Cities Have Grown More Diverse, And More Segregated, Since the `90s
An overwhelming majority of American cities have grown more segregated over the last 30 years, even as many have grown more diverse, according to a new report from the University of California, Berkeley.
Out of the 209 metros throughout the United States that have more than 200,000 residents, 81 percent had grown more segregated since 1990, according to the study, released earlier this week.
“Racial, residential segregation is, and has been, a mechanism to exacerbate racial inequality,” said Samir Gamhbir, co-author of the report, in a talk presenting the findings. “Not surprisingly, median household income, home values, and homeownership rates in segregated white communities is much higher than segregated communities of color.”
For example, in segregated white neighborhoods, an average of 77 percent of households were homeowners; that number was only 45 percent in segregated non-white neighborhoods.
These patterns are rooted in a history of discrimination.

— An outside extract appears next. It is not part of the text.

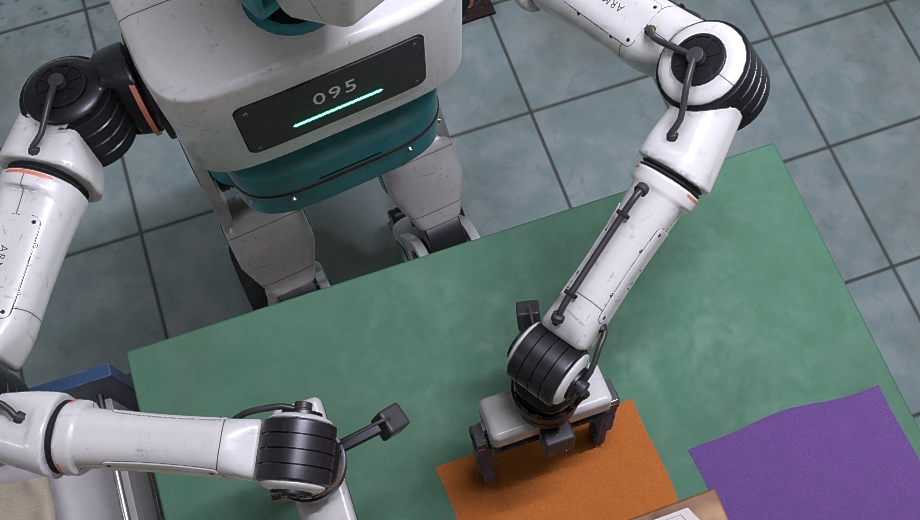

A full 83 percent of neighborhoods that were redlined — designated as high-risk for home loans by the federal government — back in the 1930s remained highly segregated today, the report found.
The report, from the Othering & Belonging Institute (OBI), introduced a new way to measure segregation, using the difference between the diversity within a census tract relative to the city or metropolitan area in which it is located. That accounts for places like New York, where both the city and metropolitan area are highly diverse, but most residents live in neighborhoods with high concentrations of people of their own race or ethnicity.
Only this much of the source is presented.